Deputy Chief Gabe Driscoll wants to know and pushes the precinct to investigate. Driscoll is perilously close to stepping on the toes of other police officers. He is the head of Internal Affairs and has no right to be involving himself in the investigation of a declared suicide which might be a murder.

But it doesn't matter to Driscoll: Father Redmond, you see, was a friend of his since high school. He enlists the help of Andrew Troy, a Pulitzer-prize winning journalist and also a friend since high school of Driscoll and the late Father Redmond, to investigate the death.

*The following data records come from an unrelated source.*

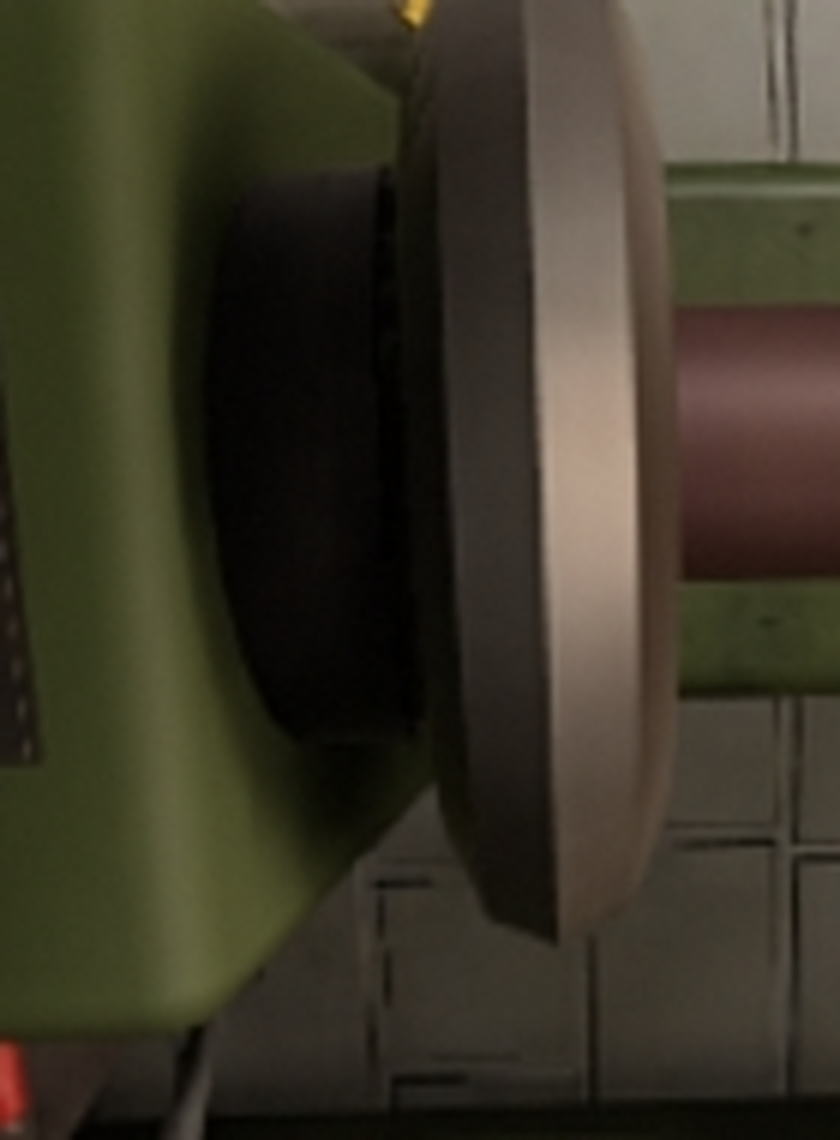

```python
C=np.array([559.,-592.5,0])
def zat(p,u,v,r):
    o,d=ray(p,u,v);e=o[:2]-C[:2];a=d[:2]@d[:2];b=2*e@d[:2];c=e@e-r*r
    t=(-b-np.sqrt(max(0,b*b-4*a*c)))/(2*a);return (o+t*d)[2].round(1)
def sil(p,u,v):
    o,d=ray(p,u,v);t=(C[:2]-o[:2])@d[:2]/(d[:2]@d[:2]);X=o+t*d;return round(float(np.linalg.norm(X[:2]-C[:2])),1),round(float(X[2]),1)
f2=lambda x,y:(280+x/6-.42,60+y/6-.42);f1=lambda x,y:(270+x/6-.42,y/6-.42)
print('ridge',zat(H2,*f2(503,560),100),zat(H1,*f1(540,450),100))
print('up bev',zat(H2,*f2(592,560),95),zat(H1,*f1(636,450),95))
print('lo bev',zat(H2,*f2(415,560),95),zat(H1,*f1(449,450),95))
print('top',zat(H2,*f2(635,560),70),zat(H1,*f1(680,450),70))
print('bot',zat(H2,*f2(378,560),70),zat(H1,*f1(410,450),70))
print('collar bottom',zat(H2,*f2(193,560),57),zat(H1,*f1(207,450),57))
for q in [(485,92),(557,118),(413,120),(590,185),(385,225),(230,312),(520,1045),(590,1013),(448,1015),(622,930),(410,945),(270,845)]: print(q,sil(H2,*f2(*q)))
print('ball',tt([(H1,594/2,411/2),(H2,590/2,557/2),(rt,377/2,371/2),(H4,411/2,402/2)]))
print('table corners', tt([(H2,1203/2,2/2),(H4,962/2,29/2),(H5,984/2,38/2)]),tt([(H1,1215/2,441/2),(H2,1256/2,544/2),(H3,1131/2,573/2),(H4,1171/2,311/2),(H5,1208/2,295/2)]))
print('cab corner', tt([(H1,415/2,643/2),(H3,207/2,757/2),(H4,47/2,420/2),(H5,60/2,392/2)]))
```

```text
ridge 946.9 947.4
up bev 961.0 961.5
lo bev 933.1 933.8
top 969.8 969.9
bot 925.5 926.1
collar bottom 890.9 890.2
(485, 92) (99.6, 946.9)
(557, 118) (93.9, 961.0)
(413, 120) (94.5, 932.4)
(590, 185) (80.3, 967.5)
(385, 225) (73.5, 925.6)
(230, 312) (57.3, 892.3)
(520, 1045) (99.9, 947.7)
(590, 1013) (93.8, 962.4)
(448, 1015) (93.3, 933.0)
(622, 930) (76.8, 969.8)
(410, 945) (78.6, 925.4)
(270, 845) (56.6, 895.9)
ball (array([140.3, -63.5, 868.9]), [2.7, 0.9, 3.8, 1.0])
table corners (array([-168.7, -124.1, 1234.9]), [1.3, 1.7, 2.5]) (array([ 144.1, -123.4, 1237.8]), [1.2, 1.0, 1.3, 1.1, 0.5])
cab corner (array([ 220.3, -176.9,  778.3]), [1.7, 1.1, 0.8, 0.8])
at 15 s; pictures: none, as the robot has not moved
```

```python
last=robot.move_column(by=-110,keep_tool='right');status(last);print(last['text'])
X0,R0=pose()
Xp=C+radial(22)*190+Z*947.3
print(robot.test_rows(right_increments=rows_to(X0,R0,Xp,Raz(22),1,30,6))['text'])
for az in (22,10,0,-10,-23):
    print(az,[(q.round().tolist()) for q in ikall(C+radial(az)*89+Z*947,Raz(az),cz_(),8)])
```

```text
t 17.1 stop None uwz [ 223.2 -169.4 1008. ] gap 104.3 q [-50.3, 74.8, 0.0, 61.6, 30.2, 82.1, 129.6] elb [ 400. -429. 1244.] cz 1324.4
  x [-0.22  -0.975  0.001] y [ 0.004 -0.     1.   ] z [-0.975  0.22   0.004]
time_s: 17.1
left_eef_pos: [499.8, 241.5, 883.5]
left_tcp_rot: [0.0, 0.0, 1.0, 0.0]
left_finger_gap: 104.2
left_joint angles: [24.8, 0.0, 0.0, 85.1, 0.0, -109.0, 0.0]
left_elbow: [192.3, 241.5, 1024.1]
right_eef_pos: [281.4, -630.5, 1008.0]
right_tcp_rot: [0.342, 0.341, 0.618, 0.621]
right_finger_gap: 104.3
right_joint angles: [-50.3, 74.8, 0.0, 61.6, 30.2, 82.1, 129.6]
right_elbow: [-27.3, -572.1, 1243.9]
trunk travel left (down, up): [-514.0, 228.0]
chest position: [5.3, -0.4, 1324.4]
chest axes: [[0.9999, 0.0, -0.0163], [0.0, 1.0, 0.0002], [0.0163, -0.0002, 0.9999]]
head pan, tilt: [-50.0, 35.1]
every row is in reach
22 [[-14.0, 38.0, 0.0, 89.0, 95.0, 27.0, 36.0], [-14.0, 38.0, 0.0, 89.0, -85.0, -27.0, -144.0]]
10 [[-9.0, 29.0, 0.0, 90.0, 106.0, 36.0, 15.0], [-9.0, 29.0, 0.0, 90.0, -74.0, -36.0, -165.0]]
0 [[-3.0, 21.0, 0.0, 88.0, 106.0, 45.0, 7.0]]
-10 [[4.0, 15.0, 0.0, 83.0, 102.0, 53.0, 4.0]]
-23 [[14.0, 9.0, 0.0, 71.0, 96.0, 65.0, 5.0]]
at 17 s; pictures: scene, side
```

Thus begins the unraveling of seven lives. It is an absorbing and sad tale beginning with these four young men and their achievements as a swim team and the quarter-century after. I have rarely read anything so sad. These men are all ordinary, though each of them was brave in their own ways. Driscdll has risen through the New York Police Department to two-star rank as an honest cop who solved homicides. Troy is a globe-hopping journalist who has won a sterling reputation for the honesty of his writing. Earl Finley, another member of the quartet, strives diligently as a prosecutor to seek truth in the criminal courts of a city overrun by crime. And Frank Redmond becomes a priest who serves with the military in VietNam, spends years in Africa tending to the poorest of the poor and comes home to serve the poor again in Harlem.

Redmond is dead: a priest dead perhaps by his own hand - or possibly by the hand of one of the bad people he has kept from preying on his flock.

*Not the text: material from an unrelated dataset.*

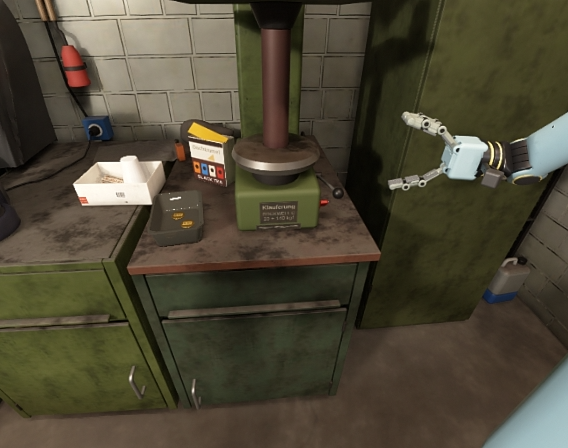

Driscoll and Troy search for the truth. Intrinsic to the story is the Roman Catholic Church and a woman, the teenage love of the late Father Redmond.

There are no Wagnerian heroics in this novel, but heroic acts abound just in the daily lives of the main characters. Daley has created characters unique and powerful in their ordinariness. We all know people like those Daley writes abou, for they are to one degeee or another ourselves.

This is not a happy book. The calvary do not come riding over the hill in the nick of time. Rather the investigation of Driscoll and Troy exposes a love story and in that love story is tragedy.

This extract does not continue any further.